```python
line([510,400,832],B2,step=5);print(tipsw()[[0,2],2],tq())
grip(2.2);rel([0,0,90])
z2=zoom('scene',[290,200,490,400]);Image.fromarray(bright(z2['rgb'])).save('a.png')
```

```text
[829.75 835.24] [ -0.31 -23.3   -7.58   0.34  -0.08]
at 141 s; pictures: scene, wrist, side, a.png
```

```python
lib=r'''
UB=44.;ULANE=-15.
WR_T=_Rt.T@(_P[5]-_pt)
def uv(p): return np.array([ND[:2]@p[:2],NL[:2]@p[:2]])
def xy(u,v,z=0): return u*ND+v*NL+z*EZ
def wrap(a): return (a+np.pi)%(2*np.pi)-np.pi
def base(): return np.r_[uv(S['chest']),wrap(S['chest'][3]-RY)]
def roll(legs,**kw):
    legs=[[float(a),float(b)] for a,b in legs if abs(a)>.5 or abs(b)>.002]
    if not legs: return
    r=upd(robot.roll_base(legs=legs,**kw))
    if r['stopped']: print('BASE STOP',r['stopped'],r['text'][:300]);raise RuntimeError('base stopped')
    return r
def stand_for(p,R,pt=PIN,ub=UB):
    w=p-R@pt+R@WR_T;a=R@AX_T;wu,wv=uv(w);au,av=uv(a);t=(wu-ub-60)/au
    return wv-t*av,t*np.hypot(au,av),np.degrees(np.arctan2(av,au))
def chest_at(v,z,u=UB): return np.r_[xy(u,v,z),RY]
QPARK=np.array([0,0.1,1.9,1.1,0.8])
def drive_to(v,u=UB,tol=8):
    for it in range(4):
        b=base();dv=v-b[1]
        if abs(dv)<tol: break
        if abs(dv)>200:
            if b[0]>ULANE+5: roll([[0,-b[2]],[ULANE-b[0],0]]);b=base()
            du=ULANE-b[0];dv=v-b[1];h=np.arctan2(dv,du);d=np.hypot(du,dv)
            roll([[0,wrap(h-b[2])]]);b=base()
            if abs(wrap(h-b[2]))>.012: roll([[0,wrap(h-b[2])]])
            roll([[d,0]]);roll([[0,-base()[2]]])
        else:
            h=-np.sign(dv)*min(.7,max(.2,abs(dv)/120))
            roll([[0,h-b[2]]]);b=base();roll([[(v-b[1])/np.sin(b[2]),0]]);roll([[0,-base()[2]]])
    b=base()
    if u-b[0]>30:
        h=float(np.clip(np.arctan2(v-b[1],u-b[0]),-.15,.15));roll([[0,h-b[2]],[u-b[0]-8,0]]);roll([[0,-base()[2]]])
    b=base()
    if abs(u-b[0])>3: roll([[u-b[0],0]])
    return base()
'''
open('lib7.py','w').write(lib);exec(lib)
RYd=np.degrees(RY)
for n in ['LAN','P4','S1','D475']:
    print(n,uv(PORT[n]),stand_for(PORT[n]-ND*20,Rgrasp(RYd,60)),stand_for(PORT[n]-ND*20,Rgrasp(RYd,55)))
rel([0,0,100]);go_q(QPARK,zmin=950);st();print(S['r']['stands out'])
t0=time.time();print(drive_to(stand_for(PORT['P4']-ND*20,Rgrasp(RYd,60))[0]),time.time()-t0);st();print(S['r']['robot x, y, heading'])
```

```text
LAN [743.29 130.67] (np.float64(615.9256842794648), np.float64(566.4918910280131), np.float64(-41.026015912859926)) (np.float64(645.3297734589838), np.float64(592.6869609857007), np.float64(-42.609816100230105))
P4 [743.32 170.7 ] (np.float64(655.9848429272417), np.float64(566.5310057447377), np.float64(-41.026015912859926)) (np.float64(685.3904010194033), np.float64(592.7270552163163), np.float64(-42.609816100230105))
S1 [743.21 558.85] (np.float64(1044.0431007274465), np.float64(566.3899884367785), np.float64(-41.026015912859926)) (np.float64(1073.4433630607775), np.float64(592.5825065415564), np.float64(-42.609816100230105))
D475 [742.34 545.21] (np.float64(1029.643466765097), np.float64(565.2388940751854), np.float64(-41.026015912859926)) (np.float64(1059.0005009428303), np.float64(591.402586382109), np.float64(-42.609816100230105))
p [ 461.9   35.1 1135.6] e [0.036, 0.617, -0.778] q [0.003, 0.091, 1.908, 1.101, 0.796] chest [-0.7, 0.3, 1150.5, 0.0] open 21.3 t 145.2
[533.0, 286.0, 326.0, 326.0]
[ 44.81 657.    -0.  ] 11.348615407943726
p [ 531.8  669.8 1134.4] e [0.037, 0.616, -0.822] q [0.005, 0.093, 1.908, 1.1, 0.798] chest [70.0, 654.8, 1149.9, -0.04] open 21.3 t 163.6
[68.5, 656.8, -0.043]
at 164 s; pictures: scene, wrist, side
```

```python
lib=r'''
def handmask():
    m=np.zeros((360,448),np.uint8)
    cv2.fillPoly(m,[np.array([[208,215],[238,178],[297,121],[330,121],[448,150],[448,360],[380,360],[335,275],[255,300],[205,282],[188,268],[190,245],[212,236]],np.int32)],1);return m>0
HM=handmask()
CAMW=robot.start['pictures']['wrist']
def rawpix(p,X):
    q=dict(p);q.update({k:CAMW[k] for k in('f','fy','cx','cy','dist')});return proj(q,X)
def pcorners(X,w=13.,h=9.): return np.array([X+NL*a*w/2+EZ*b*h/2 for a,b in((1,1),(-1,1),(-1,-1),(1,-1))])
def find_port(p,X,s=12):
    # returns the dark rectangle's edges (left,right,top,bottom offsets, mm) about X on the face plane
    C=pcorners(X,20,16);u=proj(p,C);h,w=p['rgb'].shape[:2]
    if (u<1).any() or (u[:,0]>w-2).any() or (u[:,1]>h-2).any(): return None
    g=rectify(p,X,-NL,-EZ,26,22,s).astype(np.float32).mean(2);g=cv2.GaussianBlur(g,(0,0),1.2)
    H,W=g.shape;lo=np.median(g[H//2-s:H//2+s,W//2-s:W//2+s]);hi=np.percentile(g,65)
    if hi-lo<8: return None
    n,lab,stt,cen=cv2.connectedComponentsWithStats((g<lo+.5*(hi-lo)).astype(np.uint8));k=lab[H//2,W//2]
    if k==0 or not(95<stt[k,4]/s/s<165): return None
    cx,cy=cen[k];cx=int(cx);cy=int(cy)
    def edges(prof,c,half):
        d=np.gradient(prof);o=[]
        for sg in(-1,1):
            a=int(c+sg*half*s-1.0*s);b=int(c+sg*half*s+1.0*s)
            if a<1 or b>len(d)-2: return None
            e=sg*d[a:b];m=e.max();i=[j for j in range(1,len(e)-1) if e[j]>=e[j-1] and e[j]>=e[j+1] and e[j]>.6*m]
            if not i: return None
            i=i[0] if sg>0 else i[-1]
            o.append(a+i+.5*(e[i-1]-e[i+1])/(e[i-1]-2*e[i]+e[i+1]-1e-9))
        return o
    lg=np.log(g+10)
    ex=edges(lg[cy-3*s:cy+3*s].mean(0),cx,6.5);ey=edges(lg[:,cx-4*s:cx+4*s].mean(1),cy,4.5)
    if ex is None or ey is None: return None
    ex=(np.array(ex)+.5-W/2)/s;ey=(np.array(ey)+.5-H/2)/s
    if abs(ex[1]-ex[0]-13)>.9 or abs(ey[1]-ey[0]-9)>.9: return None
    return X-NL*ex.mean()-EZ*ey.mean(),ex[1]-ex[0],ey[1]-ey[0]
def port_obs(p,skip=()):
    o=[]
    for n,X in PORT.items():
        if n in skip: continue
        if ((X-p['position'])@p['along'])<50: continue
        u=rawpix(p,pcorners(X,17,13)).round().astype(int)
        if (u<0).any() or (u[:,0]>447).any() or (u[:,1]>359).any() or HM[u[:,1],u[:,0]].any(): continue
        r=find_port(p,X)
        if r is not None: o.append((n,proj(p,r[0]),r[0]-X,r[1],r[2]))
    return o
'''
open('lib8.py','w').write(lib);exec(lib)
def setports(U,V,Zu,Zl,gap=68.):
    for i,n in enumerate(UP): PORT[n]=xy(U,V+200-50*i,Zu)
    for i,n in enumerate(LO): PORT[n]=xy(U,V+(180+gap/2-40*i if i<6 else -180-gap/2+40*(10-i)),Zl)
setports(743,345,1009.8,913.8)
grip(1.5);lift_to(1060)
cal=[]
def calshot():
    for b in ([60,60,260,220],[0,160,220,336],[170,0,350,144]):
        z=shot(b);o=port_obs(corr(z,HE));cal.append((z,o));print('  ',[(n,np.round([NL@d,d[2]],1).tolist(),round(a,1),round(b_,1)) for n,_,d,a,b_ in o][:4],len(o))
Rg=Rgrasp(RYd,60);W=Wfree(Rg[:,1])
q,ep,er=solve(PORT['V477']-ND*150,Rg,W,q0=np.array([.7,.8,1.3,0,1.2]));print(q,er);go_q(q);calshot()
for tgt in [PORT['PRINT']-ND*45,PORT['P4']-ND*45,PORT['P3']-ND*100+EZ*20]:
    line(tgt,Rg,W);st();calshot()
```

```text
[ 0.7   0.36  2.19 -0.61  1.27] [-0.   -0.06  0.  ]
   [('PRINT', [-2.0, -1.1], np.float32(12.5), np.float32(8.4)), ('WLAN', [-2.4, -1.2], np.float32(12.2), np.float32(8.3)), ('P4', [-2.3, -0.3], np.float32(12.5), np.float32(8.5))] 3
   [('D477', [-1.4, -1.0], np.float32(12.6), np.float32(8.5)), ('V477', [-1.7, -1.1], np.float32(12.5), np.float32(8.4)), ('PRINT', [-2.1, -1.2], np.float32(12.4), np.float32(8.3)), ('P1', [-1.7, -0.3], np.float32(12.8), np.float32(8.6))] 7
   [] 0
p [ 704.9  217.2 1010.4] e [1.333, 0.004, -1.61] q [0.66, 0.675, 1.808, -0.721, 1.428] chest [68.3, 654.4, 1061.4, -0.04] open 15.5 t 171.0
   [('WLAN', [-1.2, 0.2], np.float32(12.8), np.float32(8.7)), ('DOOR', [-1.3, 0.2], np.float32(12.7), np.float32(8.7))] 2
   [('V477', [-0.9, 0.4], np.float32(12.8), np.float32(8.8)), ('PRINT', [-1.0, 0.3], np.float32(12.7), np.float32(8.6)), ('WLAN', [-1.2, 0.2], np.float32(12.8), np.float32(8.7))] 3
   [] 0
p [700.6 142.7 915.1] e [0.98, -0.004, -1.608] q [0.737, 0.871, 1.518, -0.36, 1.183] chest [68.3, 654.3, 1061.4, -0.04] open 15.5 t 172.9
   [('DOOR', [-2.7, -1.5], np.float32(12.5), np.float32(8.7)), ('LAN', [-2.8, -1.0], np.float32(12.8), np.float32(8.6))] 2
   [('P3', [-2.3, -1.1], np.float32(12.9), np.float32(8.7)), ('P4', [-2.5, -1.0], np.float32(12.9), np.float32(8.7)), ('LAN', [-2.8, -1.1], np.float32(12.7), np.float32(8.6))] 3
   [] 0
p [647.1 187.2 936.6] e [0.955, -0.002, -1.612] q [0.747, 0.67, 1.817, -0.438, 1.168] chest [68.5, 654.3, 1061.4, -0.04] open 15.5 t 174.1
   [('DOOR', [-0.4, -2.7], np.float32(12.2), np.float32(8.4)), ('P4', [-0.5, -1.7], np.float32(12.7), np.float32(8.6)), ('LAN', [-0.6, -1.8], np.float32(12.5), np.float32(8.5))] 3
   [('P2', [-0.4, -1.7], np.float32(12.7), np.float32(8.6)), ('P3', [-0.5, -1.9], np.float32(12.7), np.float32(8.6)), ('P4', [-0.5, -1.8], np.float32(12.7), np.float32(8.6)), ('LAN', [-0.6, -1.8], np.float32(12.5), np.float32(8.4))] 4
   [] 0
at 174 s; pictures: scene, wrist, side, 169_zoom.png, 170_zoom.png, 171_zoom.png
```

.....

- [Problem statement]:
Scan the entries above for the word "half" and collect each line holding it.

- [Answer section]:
    def edges(prof,c,half):
            a=int(c+sg*half*s-1.0*s);b=int(c+sg*half*s+1.0*s)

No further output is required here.